Capacity Expansion and Supply Chain Control
Campus Activewear is investing in its future with plans for a new factory at Pant Nagar, focusing on augmenting premium upper capacity. This CAPEX plan, totaling ₹230 crores over three financial years, aims to add 3 lakh pairs per month (36 lakh pairs per year) of upper capacity. The current year's spend in Pant Nagar is estimated at ₹110-115 crores. This investment is strategic to gain better control over the supply chain, especially for high-end premium uppers, and to leverage state-of-the-art technologies for high-quality production.
Capital Allocation and Working Capital Management
The company's net working capital days improved to 82 days from 92 days last year.

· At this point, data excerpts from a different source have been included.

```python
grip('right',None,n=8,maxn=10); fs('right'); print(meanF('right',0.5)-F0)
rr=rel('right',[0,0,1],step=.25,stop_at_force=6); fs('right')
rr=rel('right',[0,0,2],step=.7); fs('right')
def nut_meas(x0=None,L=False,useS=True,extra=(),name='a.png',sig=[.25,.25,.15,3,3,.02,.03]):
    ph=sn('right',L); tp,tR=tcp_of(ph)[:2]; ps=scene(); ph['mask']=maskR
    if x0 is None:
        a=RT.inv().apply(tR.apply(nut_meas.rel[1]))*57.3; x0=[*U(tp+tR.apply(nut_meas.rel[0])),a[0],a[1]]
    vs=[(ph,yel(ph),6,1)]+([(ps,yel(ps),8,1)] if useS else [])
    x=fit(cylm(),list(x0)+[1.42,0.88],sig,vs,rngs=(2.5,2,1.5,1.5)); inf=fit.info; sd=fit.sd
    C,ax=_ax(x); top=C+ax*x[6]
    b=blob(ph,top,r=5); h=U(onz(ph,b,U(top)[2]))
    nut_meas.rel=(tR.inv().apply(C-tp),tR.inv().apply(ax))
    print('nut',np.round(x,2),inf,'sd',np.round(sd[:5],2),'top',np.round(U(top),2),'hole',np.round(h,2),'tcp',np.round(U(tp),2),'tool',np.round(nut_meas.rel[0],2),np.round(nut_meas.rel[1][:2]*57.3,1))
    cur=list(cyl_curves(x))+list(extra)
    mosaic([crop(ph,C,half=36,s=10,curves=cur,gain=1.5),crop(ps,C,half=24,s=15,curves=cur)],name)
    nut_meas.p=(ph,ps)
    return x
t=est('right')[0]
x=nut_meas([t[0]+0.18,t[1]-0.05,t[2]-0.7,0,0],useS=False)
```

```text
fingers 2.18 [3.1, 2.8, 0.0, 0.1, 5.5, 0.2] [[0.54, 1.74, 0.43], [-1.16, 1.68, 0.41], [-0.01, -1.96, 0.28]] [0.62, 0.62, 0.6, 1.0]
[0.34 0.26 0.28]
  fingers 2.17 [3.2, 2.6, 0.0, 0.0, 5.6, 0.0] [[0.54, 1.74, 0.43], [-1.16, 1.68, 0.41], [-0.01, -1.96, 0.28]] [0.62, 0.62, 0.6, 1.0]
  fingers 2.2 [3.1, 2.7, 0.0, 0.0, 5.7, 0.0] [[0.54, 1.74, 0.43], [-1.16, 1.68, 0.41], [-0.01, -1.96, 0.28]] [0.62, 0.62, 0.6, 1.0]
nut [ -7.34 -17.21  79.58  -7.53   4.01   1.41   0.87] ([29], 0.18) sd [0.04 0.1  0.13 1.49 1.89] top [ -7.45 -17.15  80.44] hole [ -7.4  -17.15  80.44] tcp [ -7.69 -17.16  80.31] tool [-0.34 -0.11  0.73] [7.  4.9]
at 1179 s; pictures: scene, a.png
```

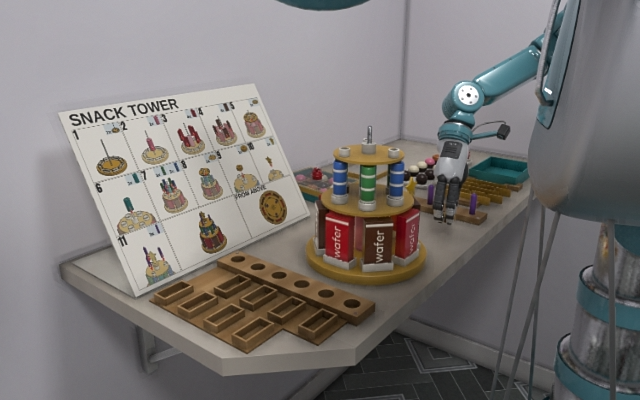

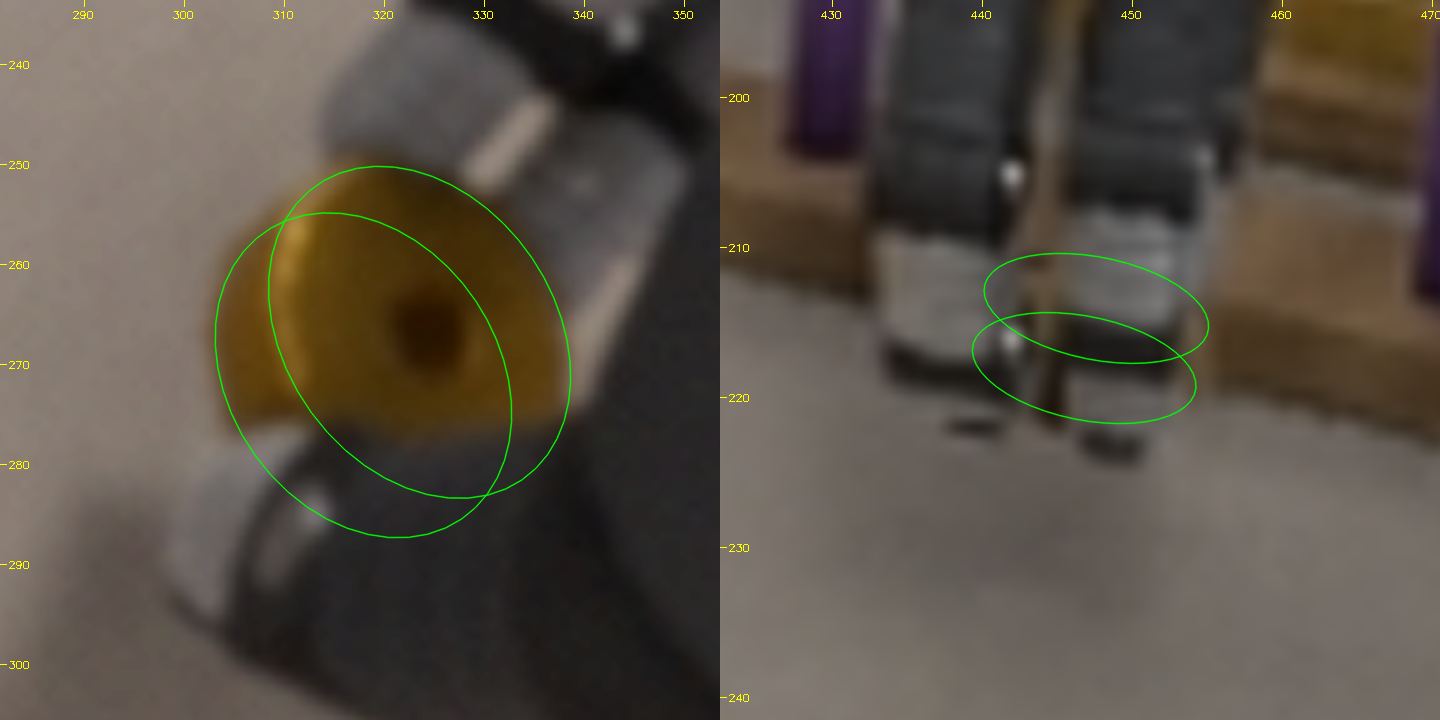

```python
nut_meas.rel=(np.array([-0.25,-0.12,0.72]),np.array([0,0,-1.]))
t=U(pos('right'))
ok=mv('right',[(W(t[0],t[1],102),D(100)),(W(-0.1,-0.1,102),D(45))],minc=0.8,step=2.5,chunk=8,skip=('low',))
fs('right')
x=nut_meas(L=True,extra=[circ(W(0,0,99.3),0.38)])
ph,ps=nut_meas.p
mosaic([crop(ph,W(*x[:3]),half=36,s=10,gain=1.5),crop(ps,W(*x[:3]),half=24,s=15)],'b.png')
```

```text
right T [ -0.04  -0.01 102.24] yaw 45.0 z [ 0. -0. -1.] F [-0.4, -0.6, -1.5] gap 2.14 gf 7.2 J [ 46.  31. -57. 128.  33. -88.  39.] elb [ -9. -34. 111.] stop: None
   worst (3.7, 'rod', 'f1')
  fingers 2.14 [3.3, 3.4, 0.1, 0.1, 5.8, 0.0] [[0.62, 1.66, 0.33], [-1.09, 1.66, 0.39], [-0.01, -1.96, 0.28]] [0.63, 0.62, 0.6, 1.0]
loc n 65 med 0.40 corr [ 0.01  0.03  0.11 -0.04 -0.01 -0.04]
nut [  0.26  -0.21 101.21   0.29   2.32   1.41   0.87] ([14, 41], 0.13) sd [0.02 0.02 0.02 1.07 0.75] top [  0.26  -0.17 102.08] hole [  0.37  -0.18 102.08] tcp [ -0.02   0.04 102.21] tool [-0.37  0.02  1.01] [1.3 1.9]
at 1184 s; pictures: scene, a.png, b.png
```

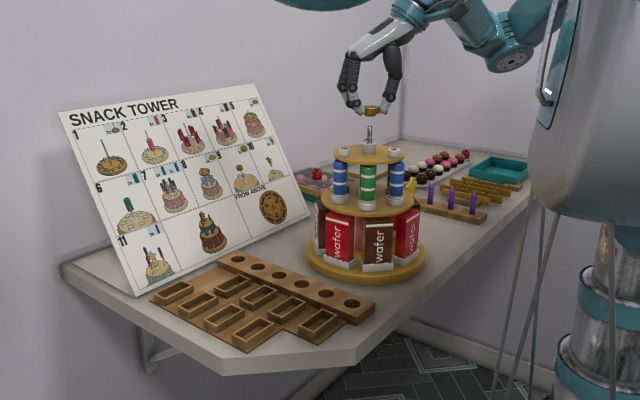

However, current borrowings increased to meet immediate working capital requirements, partly due to higher inventory buildup for the upcoming season and revised payment terms for MSME vendors (from 90 to 45 days). Management expects these borrowings to normalize by the end of the financial year, noting that fixed deposits are also held for arbitrage benefits.
Future Outlook and Strategic Initiatives
Campus Activewear remains optimistic about future demand, anticipating a boost from recent GST rate reductions. The company aims for double-digit growth for the full year and aspires for EBITDA margins of 17-18% in the steady state, building on the current normalized 16%. EBO expansion, which was paused this year to focus on profitability, is expected to resume at 70-75 stores per year, targeting 500 stores in the next three years. The company is also launching apparel in Q3 and sees exports as a lucrative long-term opportunity.